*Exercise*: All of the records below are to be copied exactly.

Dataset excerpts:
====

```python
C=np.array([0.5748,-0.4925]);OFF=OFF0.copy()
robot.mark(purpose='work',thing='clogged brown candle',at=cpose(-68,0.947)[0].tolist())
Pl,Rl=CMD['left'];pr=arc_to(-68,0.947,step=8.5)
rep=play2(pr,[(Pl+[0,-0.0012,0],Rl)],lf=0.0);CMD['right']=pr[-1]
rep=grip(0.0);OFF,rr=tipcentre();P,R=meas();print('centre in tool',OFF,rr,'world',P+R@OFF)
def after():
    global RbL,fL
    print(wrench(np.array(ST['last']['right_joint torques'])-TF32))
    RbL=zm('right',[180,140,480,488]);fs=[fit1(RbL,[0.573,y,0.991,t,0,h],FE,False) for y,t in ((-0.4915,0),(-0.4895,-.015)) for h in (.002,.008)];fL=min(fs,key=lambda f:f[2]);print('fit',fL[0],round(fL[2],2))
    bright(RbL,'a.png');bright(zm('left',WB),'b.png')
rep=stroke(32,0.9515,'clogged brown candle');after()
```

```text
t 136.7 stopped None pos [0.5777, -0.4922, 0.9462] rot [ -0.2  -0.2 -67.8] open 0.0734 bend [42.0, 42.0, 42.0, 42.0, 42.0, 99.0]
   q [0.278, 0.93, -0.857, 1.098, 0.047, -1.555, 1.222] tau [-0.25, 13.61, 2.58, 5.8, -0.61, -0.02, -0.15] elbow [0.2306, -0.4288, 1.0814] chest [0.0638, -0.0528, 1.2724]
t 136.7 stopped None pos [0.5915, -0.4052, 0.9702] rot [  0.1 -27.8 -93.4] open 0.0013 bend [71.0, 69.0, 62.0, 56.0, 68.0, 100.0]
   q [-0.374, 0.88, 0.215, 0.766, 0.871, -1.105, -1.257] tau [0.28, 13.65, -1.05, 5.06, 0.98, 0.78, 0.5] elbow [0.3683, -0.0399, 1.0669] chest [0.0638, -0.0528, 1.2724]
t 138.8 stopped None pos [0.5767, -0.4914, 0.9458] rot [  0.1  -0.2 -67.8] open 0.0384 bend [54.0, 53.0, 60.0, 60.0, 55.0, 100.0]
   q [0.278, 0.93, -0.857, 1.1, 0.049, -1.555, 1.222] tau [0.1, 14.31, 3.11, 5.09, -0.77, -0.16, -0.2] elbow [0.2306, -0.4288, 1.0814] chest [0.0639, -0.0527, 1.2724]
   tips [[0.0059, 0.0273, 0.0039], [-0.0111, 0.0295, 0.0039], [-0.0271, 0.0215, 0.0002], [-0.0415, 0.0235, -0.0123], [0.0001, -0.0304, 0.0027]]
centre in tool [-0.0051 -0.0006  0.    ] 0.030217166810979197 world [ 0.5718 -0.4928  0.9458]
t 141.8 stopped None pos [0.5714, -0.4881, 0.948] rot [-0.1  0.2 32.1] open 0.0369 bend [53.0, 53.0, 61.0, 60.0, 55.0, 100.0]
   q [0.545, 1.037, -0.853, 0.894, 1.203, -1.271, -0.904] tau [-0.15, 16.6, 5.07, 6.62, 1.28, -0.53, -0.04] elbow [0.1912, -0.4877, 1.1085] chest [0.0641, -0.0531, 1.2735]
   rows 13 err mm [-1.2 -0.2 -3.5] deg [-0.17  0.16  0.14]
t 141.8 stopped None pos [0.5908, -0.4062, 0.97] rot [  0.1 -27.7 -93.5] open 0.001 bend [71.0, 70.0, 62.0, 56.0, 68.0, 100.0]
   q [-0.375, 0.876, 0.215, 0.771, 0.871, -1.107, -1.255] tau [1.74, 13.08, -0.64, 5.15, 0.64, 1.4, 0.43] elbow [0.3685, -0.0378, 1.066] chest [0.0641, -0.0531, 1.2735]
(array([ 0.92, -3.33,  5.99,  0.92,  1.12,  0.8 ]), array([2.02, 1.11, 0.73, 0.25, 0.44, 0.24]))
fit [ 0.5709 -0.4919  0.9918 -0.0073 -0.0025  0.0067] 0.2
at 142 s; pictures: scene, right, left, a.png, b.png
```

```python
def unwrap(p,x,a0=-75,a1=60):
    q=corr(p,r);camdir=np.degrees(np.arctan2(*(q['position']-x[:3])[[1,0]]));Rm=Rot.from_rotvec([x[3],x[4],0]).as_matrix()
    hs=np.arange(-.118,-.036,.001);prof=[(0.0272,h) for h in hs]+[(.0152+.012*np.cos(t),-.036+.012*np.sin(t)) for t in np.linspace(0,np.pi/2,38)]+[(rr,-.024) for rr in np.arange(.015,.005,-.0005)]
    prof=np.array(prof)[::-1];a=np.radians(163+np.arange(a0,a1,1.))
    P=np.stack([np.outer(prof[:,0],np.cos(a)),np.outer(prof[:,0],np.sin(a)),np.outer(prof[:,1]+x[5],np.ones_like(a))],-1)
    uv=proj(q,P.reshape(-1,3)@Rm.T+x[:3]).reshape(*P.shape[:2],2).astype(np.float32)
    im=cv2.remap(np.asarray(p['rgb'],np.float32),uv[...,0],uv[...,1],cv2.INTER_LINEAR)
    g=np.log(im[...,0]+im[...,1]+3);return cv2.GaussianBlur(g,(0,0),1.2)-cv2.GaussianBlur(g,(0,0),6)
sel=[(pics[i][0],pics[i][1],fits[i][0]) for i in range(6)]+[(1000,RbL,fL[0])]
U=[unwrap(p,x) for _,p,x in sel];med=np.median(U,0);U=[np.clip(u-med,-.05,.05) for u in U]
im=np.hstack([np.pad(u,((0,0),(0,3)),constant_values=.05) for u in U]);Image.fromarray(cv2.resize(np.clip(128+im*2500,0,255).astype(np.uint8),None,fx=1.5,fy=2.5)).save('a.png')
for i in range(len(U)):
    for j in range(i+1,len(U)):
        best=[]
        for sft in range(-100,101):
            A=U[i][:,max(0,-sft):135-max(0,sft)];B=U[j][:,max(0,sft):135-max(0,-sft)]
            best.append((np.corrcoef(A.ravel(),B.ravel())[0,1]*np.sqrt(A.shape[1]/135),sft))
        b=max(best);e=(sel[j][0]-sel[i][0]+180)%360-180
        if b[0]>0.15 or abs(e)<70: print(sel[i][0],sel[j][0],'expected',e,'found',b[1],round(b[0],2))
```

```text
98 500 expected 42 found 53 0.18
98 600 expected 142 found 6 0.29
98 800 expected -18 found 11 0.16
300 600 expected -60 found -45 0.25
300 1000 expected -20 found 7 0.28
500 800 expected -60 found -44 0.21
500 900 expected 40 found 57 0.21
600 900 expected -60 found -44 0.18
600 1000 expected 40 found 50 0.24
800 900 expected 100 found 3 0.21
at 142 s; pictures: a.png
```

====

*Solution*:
```python
C=np.array([0.5748,-0.4925]);OFF=OFF0.copy()
robot.mark(purpose='work',thing='clogged brown candle',at=cpose(-68,0.947)[0].tolist())
Pl,Rl=CMD['left'];pr=arc_to(-68,0.947,step=8.5)
rep=play2(pr,[(Pl+[0,-0.0012,0],Rl)],lf=0.0);CMD['right']=pr[-1]
rep=grip(0.0);OFF,rr=tipcentre();P,R=meas();print('centre in tool',OFF,rr,'world',P+R@OFF)
def after():
    global RbL,fL
    print(wrench(np.array(ST['last']['right_joint torques'])-TF32))
    RbL=zm('right',[180,140,480,488]);fs=[fit1(RbL,[0.573,y,0.991,t,0,h],FE,False) for y,t in ((-0.4915,0),(-0.4895,-.015)) for h in (.002,.008)];fL=min(fs,key=lambda f:f[2]);print('fit',fL[0],round(fL[2],2))
    bright(RbL,'a.png');bright(zm('left',WB),'b.png')
rep=stroke(32,0.9515,'clogged brown candle');after()
```

```text
t 136.7 stopped None pos [0.5777, -0.4922, 0.9462] rot [ -0.2  -0.2 -67.8] open 0.0734 bend [42.0, 42.0, 42.0, 42.0, 42.0, 99.0]
   q [0.278, 0.93, -0.857, 1.098, 0.047, -1.555, 1.222] tau [-0.25, 13.61, 2.58, 5.8, -0.61, -0.02, -0.15] elbow [0.2306, -0.4288, 1.0814] chest [0.0638, -0.0528, 1.2724]
t 136.7 stopped None pos [0.5915, -0.4052, 0.9702] rot [  0.1 -27.8 -93.4] open 0.0013 bend [71.0, 69.0, 62.0, 56.0, 68.0, 100.0]
   q [-0.374, 0.88, 0.215, 0.766, 0.871, -1.105, -1.257] tau [0.28, 13.65, -1.05, 5.06, 0.98, 0.78, 0.5] elbow [0.3683, -0.0399, 1.0669] chest [0.0638, -0.0528, 1.2724]
t 138.8 stopped None pos [0.5767, -0.4914, 0.9458] rot [  0.1  -0.2 -67.8] open 0.0384 bend [54.0, 53.0, 60.0, 60.0, 55.0, 100.0]
   q [0.278, 0.93, -0.857, 1.1, 0.049, -1.555, 1.222] tau [0.1, 14.31, 3.11, 5.09, -0.77, -0.16, -0.2] elbow [0.2306, -0.4288, 1.0814] chest [0.0639, -0.0527, 1.2724]
   tips [[0.0059, 0.0273, 0.0039], [-0.0111, 0.0295, 0.0039], [-0.0271, 0.0215, 0.0002], [-0.0415, 0.0235, -0.0123], [0.0001, -0.0304, 0.0027]]
centre in tool [-0.0051 -0.0006  0.    ] 0.030217166810979197 world [ 0.5718 -0.4928  0.9458]
t 141.8 stopped None pos [0.5714, -0.4881, 0.948] rot [-0.1  0.2 32.1] open 0.0369 bend [53.0, 53.0, 61.0, 60.0, 55.0, 100.0]
   q [0.545, 1.037, -0.853, 0.894, 1.203, -1.271, -0.904] tau [-0.15, 16.6, 5.07, 6.62, 1.28, -0.53, -0.04] elbow [0.1912, -0.4877, 1.1085] chest [0.0641, -0.0531, 1.2735]
   rows 13 err mm [-1.2 -0.2 -3.5] deg [-0.17  0.16  0.14]
t 141.8 stopped None pos [0.5908, -0.4062, 0.97] rot [  0.1 -27.7 -93.5] open 0.001 bend [71.0, 70.0, 62.0, 56.0, 68.0, 100.0]
   q [-0.375, 0.876, 0.215, 0.771, 0.871, -1.107, -1.255] tau [1.74, 13.08, -0.64, 5.15, 0.64, 1.4, 0.43] elbow [0.3685, -0.0378, 1.066] chest [0.0641, -0.0531, 1.2735]
(array([ 0.92, -3.33,  5.99,  0.92,  1.12,  0.8 ]), array([2.02, 1.11, 0.73, 0.25, 0.44, 0.24]))
fit [ 0.5709 -0.4919  0.9918 -0.0073 -0.0025  0.0067] 0.2
at 142 s; pictures: scene, right, left, a.png, b.png
```

```python
def unwrap(p,x,a0=-75,a1=60):
    q=corr(p,r);camdir=np.degrees(np.arctan2(*(q['position']-x[:3])[[1,0]]));Rm=Rot.from_rotvec([x[3],x[4],0]).as_matrix()
    hs=np.arange(-.118,-.036,.001);prof=[(0.0272,h) for h in hs]+[(.0152+.012*np.cos(t),-.036+.012*np.sin(t)) for t in np.linspace(0,np.pi/2,38)]+[(rr,-.024) for rr in np.arange(.015,.005,-.0005)]
    prof=np.array(prof)[::-1];a=np.radians(163+np.arange(a0,a1,1.))
    P=np.stack([np.outer(prof[:,0],np.cos(a)),np.outer(prof[:,0],np.sin(a)),np.outer(prof[:,1]+x[5],np.ones_like(a))],-1)
    uv=proj(q,P.reshape(-1,3)@Rm.T+x[:3]).reshape(*P.shape[:2],2).astype(np.float32)
    im=cv2.remap(np.asarray(p['rgb'],np.float32),uv[...,0],uv[...,1],cv2.INTER_LINEAR)
    g=np.log(im[...,0]+im[...,1]+3);return cv2.GaussianBlur(g,(0,0),1.2)-cv2.GaussianBlur(g,(0,0),6)
sel=[(pics[i][0],pics[i][1],fits[i][0]) for i in range(6)]+[(1000,RbL,fL[0])]
U=[unwrap(p,x) for _,p,x in sel];med=np.median(U,0);U=[np.clip(u-med,-.05,.05) for u in U]
im=np.hstack([np.pad(u,((0,0),(0,3)),constant_values=.05) for u in U]);Image.fromarray(cv2.resize(np.clip(128+im*2500,0,255).astype(np.uint8),None,fx=1.5,fy=2.5)).save('a.png')
for i in range(len(U)):
    for j in range(i+1,len(U)):
        best=[]
        for sft in range(-100,101):
            A=U[i][:,max(0,-sft):135-max(0,sft)];B=U[j][:,max(0,sft):135-max(0,-sft)]
            best.append((np.corrcoef(A.ravel(),B.ravel())[0,1]*np.sqrt(A.shape[1]/135),sft))
        b=max(best);e=(sel[j][0]-sel[i][0]+180)%360-180
        if b[0]>0.15 or abs(e)<70: print(sel[i][0],sel[j][0],'expected',e,'found',b[1],round(b[0],2))
```

```text
98 500 expected 42 found 53 0.18
98 600 expected 142 found 6 0.29
98 800 expected -18 found 11 0.16
300 600 expected -60 found -45 0.25
300 1000 expected -20 found 7 0.28
500 800 expected -60 found -44 0.21
500 900 expected 40 found 57 0.21
600 900 expected -60 found -44 0.18
600 1000 expected 40 found 50 0.24
800 900 expected 100 found 3 0.21
at 142 s; pictures: a.png
```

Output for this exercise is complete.